Justice should not be delayed by ‘artificial financial restraints’ the lord chief justice has said, arguing the additional funding needed to deal with court backlogs is ‘little more than a rounding error in many departments’.
Speaking at the Bar Council’s annual conference in the week before the chancellor's autumn statement, Lord Burnett of Maldon said a calculation to quantify the economic benefits of an efficient UK court system is ‘long overdue’.
‘It would be damaging to return to the position last year where in crime there were courtrooms and judges available to hear Crown court cases and, cases ready to be heard, but for financial reasons it was decided by government to maintain or increase backlogs, with trial dates going out further and further into the future,’ he said.

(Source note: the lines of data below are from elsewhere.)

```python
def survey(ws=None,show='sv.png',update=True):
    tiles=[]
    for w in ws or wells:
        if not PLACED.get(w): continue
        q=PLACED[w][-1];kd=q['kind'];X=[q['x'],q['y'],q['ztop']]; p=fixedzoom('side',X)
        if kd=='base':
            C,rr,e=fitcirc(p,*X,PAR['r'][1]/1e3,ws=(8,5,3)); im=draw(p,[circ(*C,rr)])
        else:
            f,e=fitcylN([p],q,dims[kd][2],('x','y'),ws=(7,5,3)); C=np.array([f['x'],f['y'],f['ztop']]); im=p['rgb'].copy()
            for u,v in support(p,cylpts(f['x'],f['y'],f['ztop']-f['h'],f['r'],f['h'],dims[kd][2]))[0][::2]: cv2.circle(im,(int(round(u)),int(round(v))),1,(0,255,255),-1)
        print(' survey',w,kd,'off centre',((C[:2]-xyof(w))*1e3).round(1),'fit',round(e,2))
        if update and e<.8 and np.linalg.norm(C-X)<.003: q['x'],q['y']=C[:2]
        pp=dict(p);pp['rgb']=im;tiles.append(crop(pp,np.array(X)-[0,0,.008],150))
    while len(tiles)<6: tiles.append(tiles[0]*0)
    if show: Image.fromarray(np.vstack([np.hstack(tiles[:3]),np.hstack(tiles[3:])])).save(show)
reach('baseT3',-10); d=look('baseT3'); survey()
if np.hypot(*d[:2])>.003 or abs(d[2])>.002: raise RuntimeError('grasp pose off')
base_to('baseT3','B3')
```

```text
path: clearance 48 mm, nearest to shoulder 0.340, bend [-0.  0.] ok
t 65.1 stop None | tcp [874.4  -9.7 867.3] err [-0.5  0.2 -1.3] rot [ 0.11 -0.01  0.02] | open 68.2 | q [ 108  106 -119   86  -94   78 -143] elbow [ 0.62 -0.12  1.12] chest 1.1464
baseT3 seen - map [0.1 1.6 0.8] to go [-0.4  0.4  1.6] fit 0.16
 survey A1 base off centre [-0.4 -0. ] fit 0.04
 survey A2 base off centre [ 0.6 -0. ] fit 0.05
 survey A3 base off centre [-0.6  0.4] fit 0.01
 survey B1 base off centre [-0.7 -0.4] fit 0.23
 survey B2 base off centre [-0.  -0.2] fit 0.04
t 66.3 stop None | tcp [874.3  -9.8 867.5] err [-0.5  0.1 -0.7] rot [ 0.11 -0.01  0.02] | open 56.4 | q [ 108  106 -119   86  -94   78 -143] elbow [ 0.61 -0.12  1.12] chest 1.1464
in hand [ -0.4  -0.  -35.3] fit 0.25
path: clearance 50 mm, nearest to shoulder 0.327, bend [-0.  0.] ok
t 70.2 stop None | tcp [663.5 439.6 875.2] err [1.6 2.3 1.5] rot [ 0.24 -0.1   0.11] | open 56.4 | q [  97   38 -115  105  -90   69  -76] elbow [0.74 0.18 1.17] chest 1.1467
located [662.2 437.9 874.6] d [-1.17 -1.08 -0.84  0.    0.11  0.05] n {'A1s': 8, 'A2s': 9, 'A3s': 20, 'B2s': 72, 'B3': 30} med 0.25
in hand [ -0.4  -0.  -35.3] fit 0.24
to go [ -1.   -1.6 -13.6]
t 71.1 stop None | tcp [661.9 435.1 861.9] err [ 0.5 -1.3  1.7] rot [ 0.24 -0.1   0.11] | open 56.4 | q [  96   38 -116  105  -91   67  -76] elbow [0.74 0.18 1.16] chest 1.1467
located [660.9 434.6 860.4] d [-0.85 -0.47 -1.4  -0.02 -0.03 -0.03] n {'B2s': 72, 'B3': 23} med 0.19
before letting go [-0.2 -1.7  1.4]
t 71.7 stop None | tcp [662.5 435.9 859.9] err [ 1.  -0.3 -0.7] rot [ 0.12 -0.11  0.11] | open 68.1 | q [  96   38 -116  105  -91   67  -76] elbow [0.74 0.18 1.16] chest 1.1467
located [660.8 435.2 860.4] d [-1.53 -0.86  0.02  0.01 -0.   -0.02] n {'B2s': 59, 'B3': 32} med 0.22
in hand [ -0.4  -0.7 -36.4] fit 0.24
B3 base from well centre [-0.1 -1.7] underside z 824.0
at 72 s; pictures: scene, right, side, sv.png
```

‘The position in family is also not sustainable. Artificial financial constraints which limit the work that can be done in the family courts make little sense.’
Lord Burnett said budget for the next financial year is ‘not yet settled’ and stressed the need to look carefully at the expected volumes of work coupled with the accumulating backlogs caused by Covid-19. ‘There must be sufficient resources to enable the courts and tribunals to work to full capacity,’ he said.
‘As far as I'm aware, no attempt has ever been made to quantify the economic benefits to the United Kingdom of having an efficient court system… Such an economic calculation is long overdue. Few will be keen to invest in a country that has dysfunctional courts.
‘The real net cost of our justice system is small. The additional funding to enable us to deal with incoming work and to eat into backlogs will be little more than a rounding error in many departments.’
The annual bar and young conference is taking place virtually over the course of four days, ending on Saturday.